Tuesday, April 3, 2012

New Pew Poll: The Public Gets It

The fascinating results of a new poll conducted by the Pew Center on the States are out, and they show that the public gets it on sentencing reform.
Key Takeaways
• American voters believe too many people are in prison and the nation spends too much on imprisonment.
• Voters overwhelmingly support a variety of policy changes that shift non-violent offenders from prison to more effective, less expensive alternatives.
• Support for sentencing and corrections reforms (including reduced prison terms) is strong across political parties, regions, age, gender, and racial/ethnic groups.
A common message in the results:  the public is for sentencing reforms -- including sending fewer people to prison for less time -- but only if it keeps us safe.  That means that alternatives to lengthy prison sentences have to be proven effective.  The cost of prisons also matters, but people are willing to pay to lock up those who are real threats.

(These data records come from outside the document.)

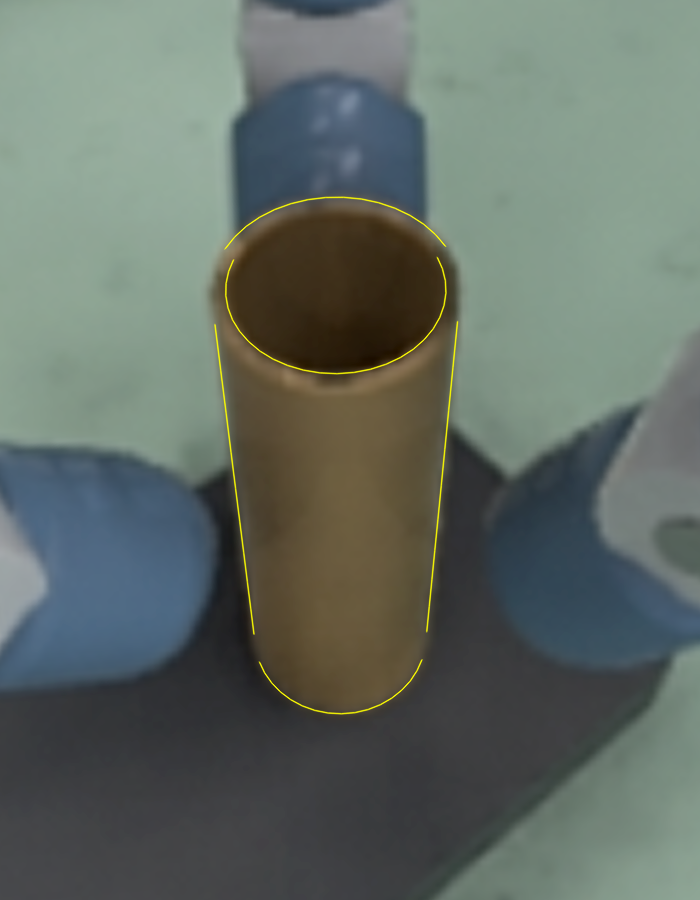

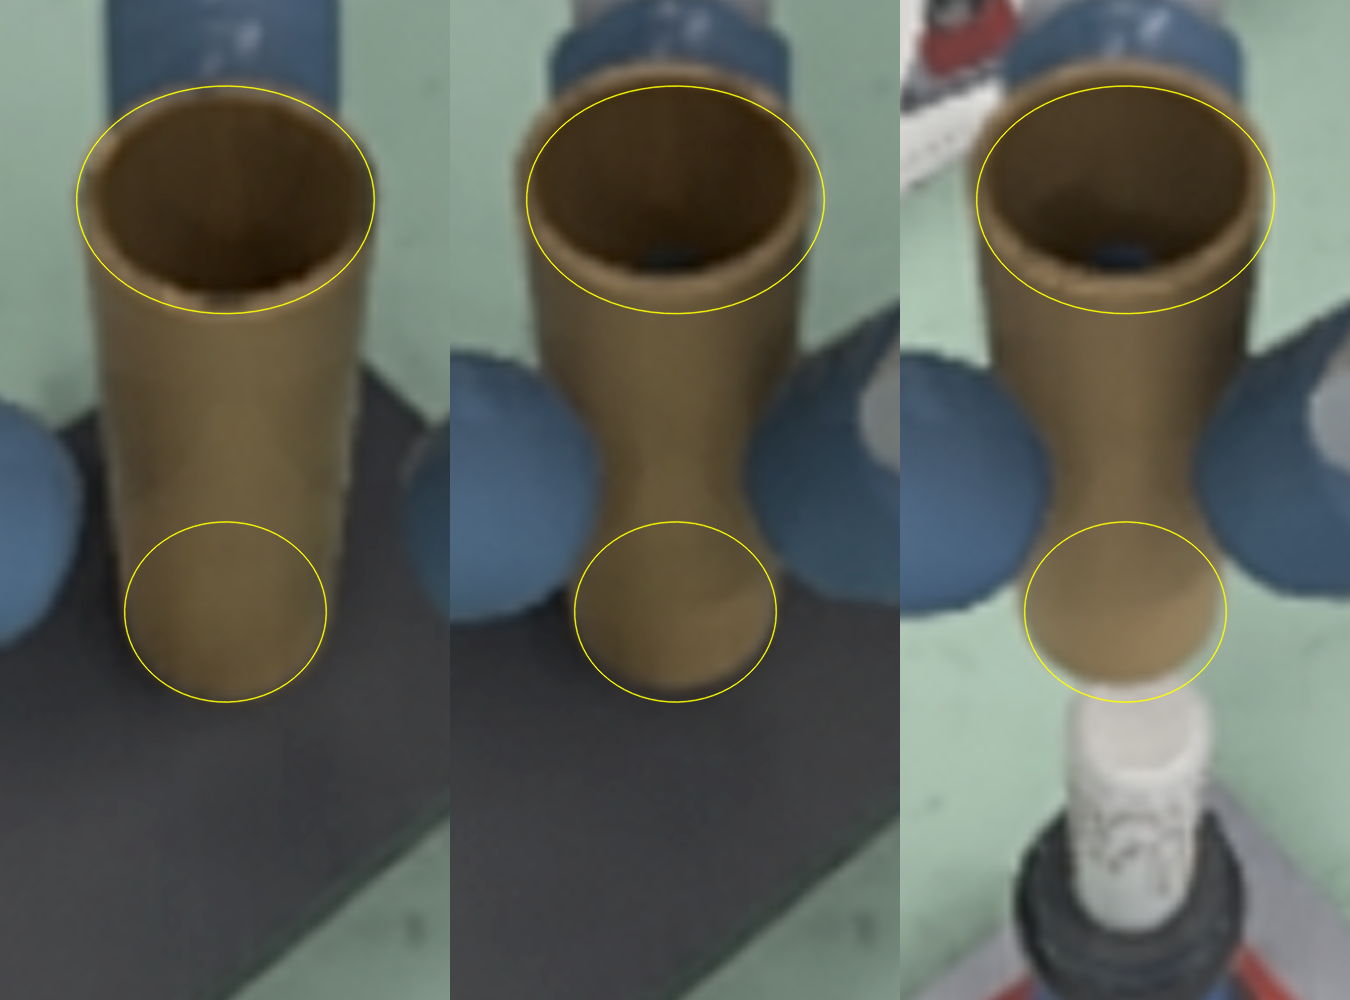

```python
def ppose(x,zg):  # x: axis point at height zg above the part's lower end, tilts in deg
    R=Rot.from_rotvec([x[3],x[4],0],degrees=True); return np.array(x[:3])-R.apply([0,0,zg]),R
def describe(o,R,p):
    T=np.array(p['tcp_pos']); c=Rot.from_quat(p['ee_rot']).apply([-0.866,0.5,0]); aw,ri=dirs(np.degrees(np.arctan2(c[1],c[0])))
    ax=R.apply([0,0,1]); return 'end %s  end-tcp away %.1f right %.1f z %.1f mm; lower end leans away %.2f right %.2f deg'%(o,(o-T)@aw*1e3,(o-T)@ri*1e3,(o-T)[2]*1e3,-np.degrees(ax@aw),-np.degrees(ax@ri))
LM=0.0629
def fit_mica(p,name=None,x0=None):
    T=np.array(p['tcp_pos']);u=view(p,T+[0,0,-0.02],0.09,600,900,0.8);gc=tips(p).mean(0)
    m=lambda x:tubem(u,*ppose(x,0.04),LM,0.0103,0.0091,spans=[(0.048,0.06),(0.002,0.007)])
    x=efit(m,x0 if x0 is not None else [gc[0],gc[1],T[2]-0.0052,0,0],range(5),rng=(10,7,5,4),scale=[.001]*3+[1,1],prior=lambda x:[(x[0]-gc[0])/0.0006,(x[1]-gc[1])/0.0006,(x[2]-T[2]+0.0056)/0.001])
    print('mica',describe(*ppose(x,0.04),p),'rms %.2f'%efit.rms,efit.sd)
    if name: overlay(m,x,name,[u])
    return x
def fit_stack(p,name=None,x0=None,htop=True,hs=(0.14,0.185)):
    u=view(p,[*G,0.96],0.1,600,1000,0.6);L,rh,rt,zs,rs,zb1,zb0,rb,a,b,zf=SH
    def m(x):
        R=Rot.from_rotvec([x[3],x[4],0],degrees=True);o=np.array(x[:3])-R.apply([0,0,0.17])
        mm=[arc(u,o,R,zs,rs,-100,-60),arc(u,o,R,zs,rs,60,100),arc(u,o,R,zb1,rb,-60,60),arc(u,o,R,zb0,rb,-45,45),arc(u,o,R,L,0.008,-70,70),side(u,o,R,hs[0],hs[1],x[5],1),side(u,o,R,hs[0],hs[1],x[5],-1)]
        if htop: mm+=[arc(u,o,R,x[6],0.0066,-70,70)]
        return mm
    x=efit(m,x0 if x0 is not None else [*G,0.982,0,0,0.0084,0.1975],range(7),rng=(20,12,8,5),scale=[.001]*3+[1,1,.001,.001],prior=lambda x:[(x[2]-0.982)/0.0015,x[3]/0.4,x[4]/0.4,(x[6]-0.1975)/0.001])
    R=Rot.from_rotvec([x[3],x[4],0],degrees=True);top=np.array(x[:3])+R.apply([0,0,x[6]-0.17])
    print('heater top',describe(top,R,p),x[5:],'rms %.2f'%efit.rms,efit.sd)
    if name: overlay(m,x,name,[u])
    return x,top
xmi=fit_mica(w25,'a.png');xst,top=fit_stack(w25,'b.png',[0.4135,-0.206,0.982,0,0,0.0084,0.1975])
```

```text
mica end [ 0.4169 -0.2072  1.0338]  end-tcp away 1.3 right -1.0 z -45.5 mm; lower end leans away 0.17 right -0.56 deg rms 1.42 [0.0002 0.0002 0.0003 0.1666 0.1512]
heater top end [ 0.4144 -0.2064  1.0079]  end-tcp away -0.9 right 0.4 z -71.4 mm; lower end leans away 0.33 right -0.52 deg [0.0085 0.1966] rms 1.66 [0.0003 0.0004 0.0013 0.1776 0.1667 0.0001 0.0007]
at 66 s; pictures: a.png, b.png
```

FAMM agrees that sentencing reform should not come at the price of public safety.  We've never been against prisons -- rather, we just want the right person deciding who should go there and for how long.  Judges, we believe, care as much about public safety as any voter or lawmaker does.  And judges have better odds than lawmakers do of deciding who is dangerous and who is not -- after all, the judge knows all the facts and actually interacts with each individual offender, whereas legislators in state capitols and Washington don't.  Safety matters -- but we can stay safe without taking all sentencing power from judges through the use of mandatory sentencing laws.